I'm back. This time, however, I need a little help.

I'm trying to come up with a way to determine an implicitly defined function for a sequence of ratios that arise from sequences related to the Fibonacci sequence. (I can't seem to come up with a good synonym for "sequence".)

Let me elaborate. The first sequence can be defined as such: For any number in the sequence, F(n)=F(n-1). The second sequence is: F(n) = F(n-1) + F(n-2). The third sequence is F(n) = F(n-1) + F(n-2) + F(n-3). So, the jth sequence is F(n) = Sum(j, k=1) [F(n-k)].

The bigger implicitly defined function spits out ratios that arise from these sequences. For each sequence, Lim(n-->∞) [F(n)/F(n-1)] is a constant. You may have recognized the second sequence as the Fibonacci sequence. The limit of F(n)/F(n-1) as n approaches infinity for the Fibonacci sequence is phi- the golden ratio. This result can easily be proven.

First, we assume that the limit must converge on some constant- x. So,

x = Lim(n-->∞) [F(n)/F(n-1)].

Then, we substitute for F(n)'s definition.

x = Lim(n-->∞) [{F(n-1) + F(n-2)}/F(n-1)]

Simplifying,

x = Lim(n-->∞) [1+{F(n-2)/F(n-1)}]

Since Lim(n-->∞) [F(n-2)/F(n-1)] = Lim(n-->∞) [F(n-1)/F(n)],

x = 1 + Lim(n-->∞) [F(n-1)/F(n)].

Since Lim(n-->∞) [F(n-1)/F(n)] = 1/x,

x = 1 + 1/x --> x^2 = x + 1 --> x^2 - x - 1 = 0 and x = (1 + rt[5])/2. (The negative result is excluded since the entire set is positive, and therefore a ratio of any two numbers in the set must also be positive.)

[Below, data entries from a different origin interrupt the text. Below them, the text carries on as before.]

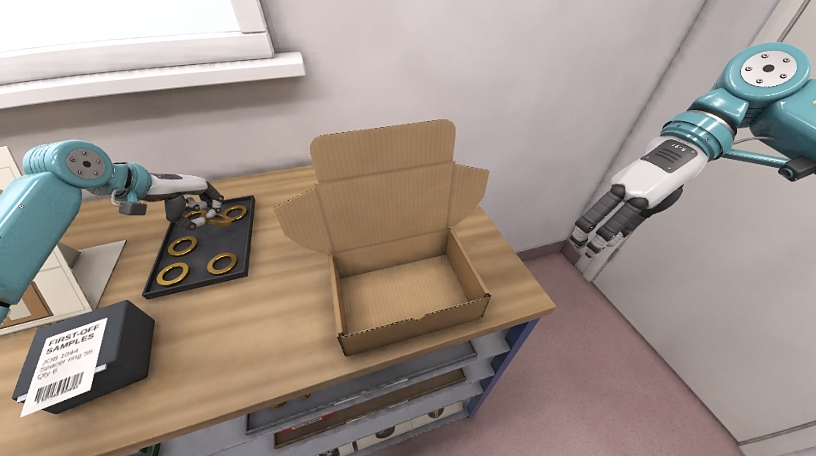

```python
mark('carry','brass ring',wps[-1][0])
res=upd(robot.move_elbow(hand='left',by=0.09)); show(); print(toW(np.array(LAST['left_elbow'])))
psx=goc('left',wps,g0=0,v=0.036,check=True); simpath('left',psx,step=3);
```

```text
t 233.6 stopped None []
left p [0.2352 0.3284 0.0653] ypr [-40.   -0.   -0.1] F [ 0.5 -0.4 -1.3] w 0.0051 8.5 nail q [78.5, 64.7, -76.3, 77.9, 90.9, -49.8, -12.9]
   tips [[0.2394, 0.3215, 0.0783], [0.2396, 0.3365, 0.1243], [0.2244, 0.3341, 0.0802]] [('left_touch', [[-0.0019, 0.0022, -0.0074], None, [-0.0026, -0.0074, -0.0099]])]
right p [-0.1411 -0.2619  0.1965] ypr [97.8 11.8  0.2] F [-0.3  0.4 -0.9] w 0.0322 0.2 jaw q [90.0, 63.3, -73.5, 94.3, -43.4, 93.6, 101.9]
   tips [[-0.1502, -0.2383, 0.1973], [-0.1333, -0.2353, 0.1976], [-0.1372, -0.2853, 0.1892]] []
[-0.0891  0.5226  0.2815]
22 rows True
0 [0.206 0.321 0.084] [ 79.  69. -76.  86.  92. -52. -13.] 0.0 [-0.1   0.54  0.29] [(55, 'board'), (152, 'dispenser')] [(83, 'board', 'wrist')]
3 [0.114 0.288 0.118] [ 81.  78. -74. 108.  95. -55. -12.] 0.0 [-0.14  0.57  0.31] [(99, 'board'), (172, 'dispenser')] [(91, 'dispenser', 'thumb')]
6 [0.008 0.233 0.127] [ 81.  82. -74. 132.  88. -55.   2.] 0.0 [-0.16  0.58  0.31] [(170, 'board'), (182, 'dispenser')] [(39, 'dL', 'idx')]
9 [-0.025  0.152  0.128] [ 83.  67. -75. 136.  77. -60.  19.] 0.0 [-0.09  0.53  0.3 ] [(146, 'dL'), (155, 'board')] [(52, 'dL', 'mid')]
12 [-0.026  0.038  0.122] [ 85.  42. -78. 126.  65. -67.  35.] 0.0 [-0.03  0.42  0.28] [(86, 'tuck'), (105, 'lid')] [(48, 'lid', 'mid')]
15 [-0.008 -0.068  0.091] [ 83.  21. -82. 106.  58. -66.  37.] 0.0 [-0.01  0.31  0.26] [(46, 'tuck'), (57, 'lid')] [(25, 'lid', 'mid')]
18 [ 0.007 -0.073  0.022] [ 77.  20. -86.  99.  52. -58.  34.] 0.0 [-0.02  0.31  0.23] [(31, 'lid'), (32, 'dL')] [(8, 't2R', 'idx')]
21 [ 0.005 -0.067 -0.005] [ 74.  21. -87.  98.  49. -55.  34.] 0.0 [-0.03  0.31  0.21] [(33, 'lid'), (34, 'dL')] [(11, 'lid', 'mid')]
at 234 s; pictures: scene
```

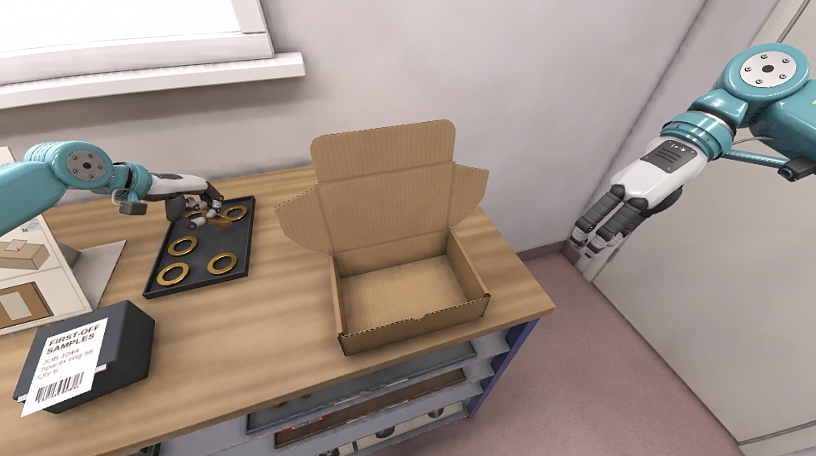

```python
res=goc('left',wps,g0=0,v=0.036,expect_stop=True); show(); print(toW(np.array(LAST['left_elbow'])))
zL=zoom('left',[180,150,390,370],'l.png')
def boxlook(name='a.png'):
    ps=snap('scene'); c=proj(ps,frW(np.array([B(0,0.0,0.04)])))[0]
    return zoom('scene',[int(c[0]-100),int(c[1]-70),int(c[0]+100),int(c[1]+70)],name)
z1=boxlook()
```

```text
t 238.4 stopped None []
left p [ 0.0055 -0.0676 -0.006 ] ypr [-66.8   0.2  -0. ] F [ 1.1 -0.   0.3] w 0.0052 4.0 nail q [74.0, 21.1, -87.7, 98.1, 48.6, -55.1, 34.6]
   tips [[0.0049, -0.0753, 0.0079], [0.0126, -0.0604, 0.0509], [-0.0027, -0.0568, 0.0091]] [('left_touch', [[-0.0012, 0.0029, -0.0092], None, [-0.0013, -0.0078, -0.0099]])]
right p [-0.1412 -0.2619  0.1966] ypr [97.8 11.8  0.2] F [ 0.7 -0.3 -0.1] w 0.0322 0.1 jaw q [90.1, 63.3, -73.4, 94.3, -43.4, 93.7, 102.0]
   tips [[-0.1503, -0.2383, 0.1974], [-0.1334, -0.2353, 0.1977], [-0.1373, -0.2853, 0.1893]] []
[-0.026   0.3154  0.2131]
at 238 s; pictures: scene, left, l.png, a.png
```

It is easy for this number of terms, but for a sequence with 14 terms the limit cannot be simplified as easily. (I only got as far as 4.) However, I came up with a slightly more easy way to find the ratio.

R(n) = The positive solution to x^n = Sum({n-1}, k=0) [x^k].

This may look ugly, but in fact I find it quite pretty. For the 3rd sequence, the ratio is the positive solution to x^3 = x^2 + x + 1. (Around 1.839)

I've noticed an interesting property of the ratios for the sequences. I had my computer calculate all the ratios up to the 10th one, and as far as I can see the limit of the ratios is 2. So, Lim(n-->∞) [R(n)] = 2. (The 1oth ratio is very close to 2- 1.999018633.)

The problem I'm having is writing the function R(n) implicitly. This is because there's no way to factor x^n - x^(n-1) - x^(n-2) - ... - 1 = 0 that I can come up with, and I'm pretty sure it can't be done using elementary algebraic techniques. My instinct at this point is to gather some other properties of the graph and form some kind of estimate function for R(n). Experts on Taylor Series?